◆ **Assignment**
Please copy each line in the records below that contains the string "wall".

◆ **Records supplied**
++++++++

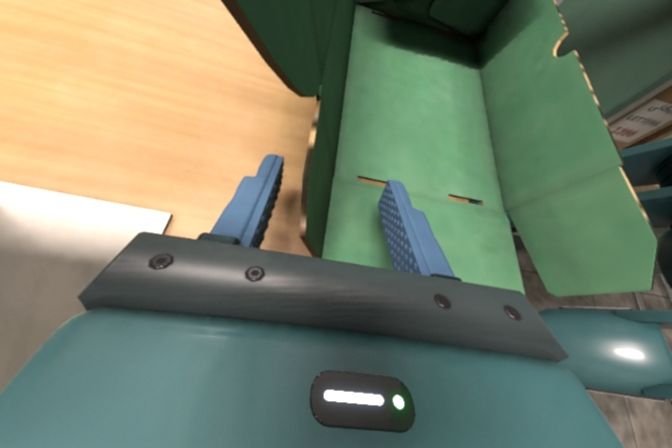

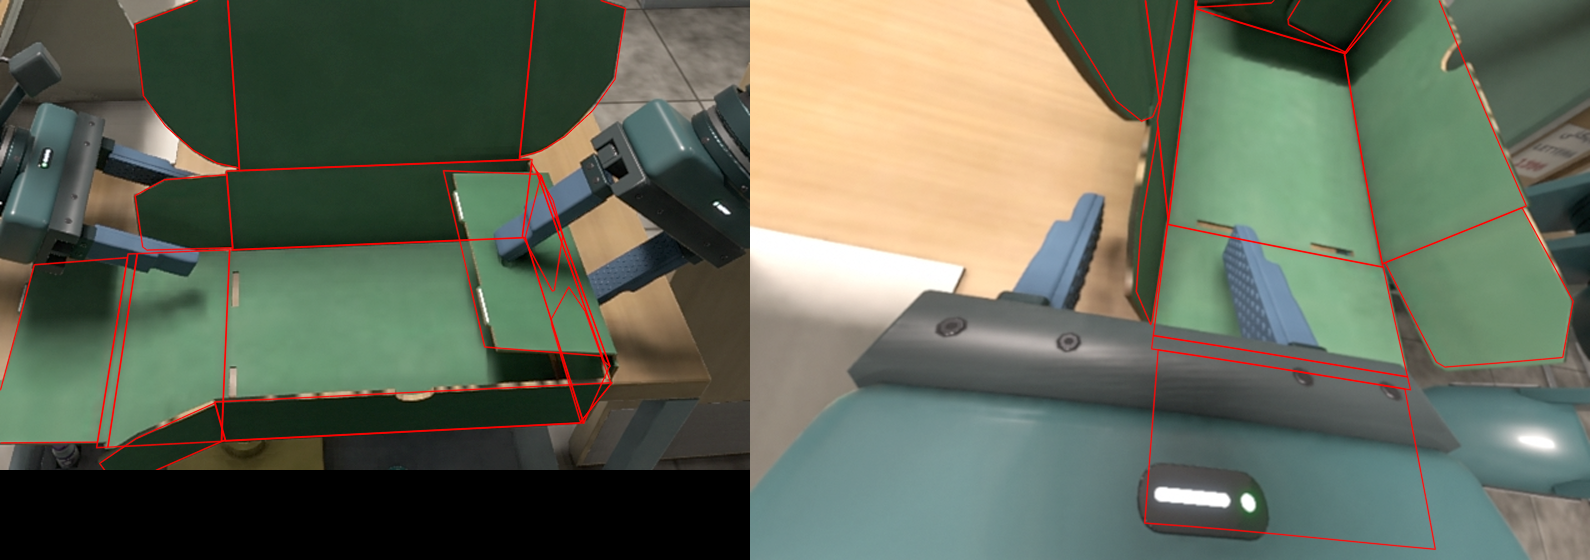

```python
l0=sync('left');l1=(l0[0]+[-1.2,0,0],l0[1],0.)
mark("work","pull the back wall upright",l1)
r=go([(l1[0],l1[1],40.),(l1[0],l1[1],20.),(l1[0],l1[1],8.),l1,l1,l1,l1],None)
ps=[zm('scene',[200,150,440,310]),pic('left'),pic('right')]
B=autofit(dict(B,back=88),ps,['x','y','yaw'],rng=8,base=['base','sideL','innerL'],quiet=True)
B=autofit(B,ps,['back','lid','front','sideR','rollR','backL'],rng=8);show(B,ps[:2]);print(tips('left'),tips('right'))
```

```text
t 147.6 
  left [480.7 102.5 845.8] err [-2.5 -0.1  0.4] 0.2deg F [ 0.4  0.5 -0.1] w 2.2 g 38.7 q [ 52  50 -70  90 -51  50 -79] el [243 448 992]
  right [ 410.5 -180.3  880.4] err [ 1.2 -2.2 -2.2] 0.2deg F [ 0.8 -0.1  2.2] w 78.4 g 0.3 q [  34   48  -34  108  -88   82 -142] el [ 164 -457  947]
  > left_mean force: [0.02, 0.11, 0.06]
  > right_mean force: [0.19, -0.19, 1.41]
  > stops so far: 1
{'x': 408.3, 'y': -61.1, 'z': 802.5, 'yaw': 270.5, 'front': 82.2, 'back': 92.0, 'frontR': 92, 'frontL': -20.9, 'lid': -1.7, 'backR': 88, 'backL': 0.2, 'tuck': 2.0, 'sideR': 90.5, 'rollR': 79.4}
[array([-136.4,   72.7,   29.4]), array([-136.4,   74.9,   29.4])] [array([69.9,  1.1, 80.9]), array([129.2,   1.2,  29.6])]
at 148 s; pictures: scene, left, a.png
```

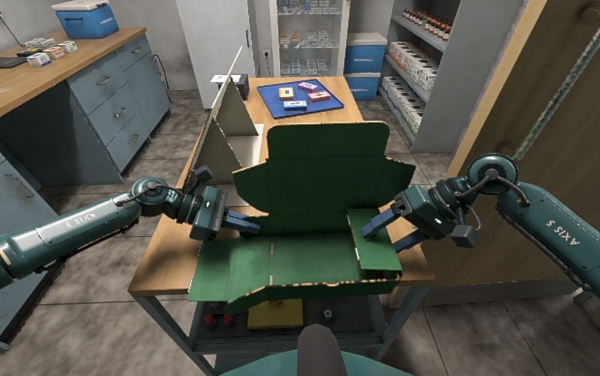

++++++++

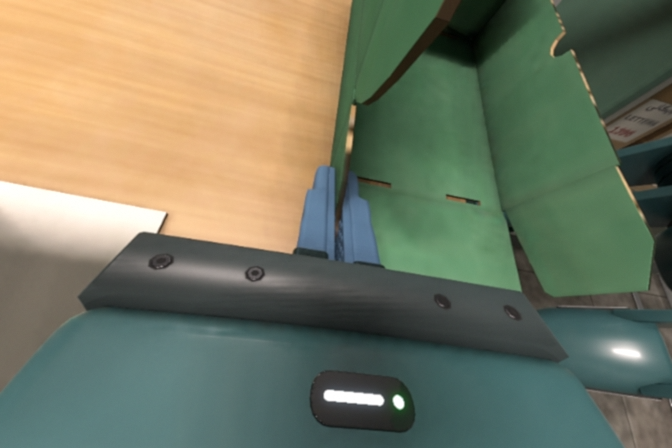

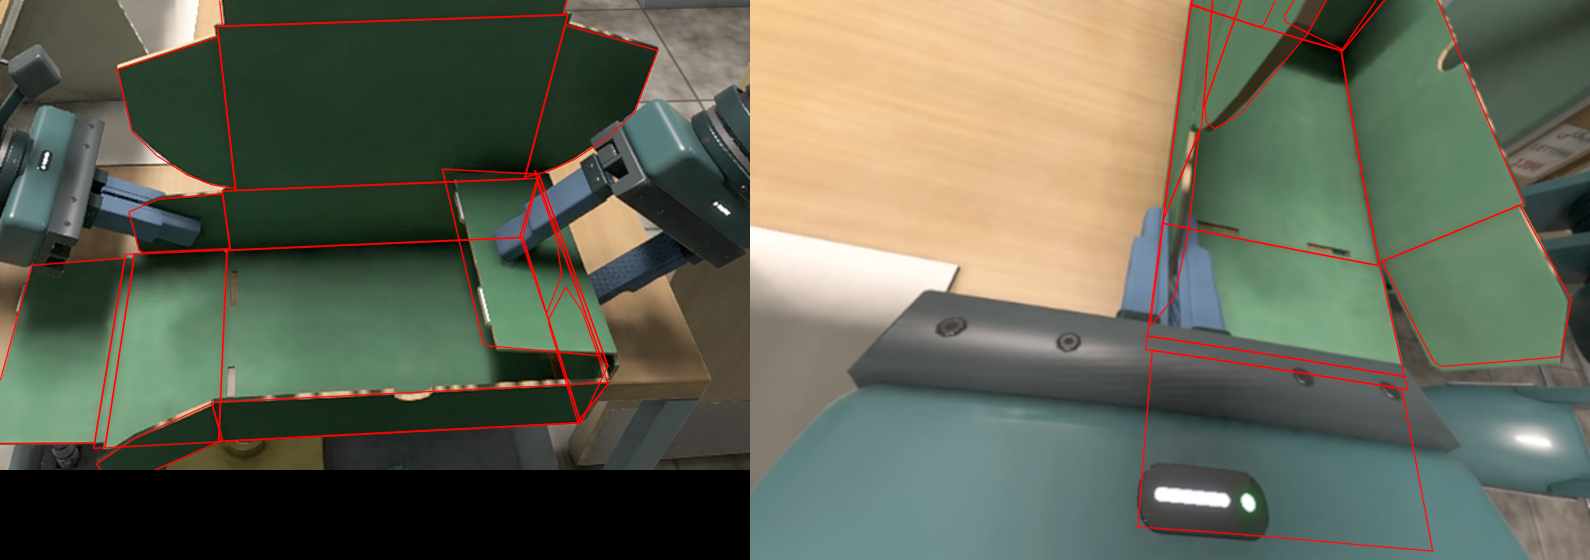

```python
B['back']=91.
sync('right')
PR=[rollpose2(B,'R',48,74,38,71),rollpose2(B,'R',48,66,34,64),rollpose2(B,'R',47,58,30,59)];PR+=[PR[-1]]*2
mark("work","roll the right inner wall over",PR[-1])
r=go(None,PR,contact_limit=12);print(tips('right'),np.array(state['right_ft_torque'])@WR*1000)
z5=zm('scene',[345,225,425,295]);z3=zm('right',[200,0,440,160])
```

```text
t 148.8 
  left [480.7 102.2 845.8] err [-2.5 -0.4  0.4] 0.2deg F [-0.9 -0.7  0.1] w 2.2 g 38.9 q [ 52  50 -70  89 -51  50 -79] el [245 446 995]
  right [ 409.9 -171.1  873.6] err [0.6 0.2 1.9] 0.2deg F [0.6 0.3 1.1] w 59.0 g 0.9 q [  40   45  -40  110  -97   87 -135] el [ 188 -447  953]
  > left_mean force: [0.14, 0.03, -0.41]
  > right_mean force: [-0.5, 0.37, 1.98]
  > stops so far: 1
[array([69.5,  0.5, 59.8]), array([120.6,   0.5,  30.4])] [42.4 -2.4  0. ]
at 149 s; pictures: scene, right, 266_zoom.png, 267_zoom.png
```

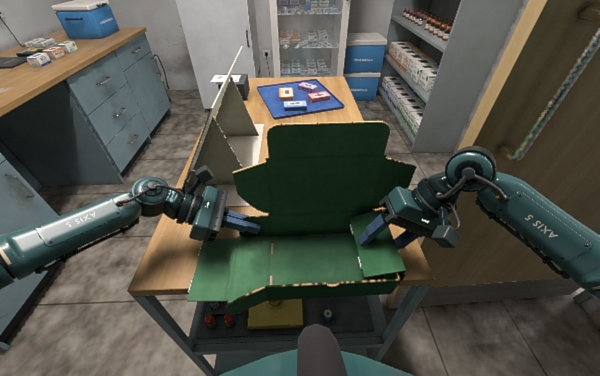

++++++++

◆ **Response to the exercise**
mark("work","pull the back wall upright",l1)
mark("work","roll the right inner wall over",PR[-1])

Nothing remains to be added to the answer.